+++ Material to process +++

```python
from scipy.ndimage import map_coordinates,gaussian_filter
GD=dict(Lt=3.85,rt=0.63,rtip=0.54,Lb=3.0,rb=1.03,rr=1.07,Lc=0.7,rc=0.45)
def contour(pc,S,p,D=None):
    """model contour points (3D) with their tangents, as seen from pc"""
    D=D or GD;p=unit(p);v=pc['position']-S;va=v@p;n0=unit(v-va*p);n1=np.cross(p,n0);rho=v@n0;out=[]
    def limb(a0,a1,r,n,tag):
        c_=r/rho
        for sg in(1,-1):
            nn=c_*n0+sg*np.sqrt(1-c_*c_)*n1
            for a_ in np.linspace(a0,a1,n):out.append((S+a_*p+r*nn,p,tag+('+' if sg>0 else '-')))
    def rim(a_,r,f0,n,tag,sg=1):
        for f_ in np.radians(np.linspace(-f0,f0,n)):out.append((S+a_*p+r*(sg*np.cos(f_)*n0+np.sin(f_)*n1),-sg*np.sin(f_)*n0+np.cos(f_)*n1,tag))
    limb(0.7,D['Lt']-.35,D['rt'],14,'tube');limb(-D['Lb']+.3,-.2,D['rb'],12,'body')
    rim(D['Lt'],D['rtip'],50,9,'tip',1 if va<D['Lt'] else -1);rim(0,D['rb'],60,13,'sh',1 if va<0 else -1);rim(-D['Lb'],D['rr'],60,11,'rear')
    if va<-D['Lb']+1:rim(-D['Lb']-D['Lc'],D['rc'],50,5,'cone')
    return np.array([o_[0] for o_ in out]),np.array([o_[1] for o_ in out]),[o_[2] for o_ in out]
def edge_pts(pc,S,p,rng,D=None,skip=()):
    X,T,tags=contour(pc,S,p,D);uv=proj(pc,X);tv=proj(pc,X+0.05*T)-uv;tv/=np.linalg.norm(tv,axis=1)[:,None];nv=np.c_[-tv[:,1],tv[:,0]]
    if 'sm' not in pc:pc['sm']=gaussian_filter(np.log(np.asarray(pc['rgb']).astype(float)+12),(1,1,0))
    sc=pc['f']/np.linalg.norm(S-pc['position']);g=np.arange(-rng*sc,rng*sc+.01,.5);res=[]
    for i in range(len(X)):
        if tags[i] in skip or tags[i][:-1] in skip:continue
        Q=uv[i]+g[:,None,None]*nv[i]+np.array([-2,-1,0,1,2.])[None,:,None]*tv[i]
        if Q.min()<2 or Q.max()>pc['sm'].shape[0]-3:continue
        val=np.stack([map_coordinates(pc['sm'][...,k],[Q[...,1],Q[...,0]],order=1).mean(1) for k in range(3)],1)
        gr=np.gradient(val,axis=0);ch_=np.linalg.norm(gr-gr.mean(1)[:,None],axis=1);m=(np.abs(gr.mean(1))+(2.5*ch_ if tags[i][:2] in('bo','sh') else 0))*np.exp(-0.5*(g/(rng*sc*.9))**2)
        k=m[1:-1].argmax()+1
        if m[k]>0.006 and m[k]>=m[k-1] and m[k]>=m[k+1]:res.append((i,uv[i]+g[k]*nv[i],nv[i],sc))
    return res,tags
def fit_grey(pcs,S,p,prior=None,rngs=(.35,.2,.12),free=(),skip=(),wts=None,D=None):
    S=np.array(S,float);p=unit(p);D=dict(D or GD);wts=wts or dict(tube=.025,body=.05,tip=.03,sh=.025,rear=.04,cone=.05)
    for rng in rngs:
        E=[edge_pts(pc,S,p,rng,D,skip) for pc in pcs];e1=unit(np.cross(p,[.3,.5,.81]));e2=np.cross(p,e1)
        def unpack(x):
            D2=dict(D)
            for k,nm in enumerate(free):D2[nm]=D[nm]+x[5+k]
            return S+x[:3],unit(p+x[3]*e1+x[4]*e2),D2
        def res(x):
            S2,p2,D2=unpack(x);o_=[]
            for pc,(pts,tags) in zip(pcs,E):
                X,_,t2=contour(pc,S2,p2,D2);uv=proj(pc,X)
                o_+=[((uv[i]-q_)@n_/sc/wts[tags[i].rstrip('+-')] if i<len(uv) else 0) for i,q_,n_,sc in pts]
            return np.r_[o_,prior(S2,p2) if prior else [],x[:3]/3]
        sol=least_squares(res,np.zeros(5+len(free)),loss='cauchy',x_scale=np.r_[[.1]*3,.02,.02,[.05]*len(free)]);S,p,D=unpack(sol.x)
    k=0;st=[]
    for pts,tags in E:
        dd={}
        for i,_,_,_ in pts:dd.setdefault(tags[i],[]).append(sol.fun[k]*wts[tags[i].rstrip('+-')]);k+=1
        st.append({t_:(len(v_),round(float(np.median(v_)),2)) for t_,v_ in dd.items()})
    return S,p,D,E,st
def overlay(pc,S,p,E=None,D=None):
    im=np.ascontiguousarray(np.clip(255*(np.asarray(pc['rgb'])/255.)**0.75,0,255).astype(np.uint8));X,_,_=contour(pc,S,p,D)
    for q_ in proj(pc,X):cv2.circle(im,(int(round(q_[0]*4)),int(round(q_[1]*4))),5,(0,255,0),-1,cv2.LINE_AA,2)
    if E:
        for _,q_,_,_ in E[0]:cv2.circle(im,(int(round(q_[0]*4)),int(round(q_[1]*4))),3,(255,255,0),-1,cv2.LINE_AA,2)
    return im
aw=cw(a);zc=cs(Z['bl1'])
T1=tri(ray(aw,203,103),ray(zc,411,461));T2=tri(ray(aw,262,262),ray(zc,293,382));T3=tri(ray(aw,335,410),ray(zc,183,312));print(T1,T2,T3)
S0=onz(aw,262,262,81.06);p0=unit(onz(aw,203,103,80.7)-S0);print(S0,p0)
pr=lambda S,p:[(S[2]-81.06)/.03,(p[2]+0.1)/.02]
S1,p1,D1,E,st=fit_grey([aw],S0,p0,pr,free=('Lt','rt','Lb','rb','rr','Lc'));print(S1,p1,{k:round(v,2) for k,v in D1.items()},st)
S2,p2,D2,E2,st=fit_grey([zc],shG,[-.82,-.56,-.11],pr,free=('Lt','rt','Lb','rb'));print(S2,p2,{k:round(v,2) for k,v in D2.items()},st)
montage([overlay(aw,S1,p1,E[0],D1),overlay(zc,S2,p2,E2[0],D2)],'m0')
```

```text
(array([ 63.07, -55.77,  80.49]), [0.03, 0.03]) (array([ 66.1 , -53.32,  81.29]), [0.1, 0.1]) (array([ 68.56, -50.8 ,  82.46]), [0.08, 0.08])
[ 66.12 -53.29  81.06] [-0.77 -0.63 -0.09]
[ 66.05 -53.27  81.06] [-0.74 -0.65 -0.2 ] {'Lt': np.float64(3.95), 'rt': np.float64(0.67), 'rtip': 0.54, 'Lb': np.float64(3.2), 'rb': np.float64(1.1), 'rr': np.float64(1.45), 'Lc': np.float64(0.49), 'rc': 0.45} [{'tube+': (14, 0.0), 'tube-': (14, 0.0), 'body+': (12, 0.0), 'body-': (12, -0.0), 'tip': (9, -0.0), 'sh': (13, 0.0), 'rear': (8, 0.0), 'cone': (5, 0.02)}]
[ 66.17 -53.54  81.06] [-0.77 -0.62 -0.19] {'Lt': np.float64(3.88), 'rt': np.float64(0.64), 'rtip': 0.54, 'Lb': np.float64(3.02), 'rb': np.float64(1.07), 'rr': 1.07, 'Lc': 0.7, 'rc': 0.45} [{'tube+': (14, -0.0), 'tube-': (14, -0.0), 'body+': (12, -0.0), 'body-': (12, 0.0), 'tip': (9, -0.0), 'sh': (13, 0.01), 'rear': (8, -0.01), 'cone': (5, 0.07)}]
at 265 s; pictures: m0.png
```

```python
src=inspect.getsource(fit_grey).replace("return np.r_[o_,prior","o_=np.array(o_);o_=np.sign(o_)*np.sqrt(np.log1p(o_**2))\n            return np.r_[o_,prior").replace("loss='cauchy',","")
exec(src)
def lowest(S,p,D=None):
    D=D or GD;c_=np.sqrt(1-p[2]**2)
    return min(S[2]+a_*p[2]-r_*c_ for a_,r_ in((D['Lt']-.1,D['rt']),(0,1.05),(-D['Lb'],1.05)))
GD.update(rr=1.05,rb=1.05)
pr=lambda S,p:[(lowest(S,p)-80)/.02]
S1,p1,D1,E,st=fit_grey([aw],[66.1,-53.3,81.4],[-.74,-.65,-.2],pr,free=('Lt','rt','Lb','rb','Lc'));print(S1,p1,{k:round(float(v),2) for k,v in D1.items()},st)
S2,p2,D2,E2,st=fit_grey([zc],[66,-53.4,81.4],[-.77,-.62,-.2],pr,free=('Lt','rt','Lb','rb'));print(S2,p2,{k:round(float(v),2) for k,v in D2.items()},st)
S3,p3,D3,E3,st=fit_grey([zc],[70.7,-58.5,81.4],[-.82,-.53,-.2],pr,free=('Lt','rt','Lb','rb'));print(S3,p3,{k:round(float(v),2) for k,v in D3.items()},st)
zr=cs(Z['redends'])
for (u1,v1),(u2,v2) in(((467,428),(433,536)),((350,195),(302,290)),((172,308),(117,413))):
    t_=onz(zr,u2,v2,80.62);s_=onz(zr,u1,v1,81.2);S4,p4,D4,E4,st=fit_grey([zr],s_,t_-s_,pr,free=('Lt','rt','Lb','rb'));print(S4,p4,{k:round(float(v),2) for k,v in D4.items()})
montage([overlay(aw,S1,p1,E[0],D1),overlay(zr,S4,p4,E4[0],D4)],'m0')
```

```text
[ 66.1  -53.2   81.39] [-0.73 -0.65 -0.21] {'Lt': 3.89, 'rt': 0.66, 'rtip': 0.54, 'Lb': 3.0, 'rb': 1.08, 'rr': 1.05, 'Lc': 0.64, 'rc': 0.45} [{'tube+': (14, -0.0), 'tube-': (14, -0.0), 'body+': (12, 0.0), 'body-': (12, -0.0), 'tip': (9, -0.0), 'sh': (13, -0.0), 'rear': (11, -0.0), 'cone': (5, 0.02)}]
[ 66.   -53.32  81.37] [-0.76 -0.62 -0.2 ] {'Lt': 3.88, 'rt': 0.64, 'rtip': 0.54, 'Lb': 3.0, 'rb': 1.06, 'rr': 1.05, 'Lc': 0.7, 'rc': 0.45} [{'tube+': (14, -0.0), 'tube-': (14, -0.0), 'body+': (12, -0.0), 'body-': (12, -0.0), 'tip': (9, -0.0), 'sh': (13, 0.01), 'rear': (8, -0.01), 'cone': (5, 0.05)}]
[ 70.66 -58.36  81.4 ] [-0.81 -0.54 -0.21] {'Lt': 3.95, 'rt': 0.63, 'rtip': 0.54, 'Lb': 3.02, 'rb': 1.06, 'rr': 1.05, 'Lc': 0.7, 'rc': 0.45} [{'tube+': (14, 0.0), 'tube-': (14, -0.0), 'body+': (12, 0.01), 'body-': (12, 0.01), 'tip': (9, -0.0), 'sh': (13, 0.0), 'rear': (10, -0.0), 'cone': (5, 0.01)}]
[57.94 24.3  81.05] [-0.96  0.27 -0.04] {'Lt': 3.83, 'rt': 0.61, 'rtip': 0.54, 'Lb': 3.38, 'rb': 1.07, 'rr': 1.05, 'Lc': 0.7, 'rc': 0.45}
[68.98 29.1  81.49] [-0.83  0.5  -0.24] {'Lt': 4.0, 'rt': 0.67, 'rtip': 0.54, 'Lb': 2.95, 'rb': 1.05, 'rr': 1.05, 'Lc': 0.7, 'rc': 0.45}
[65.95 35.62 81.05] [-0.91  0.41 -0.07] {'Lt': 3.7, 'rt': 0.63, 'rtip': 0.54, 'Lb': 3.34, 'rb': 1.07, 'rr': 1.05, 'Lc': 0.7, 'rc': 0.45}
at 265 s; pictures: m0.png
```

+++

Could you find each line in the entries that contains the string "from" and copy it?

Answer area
from scipy.ndimage import map_coordinates,gaussian_filter
    """model contour points (3D) with their tangents, as seen from pc"""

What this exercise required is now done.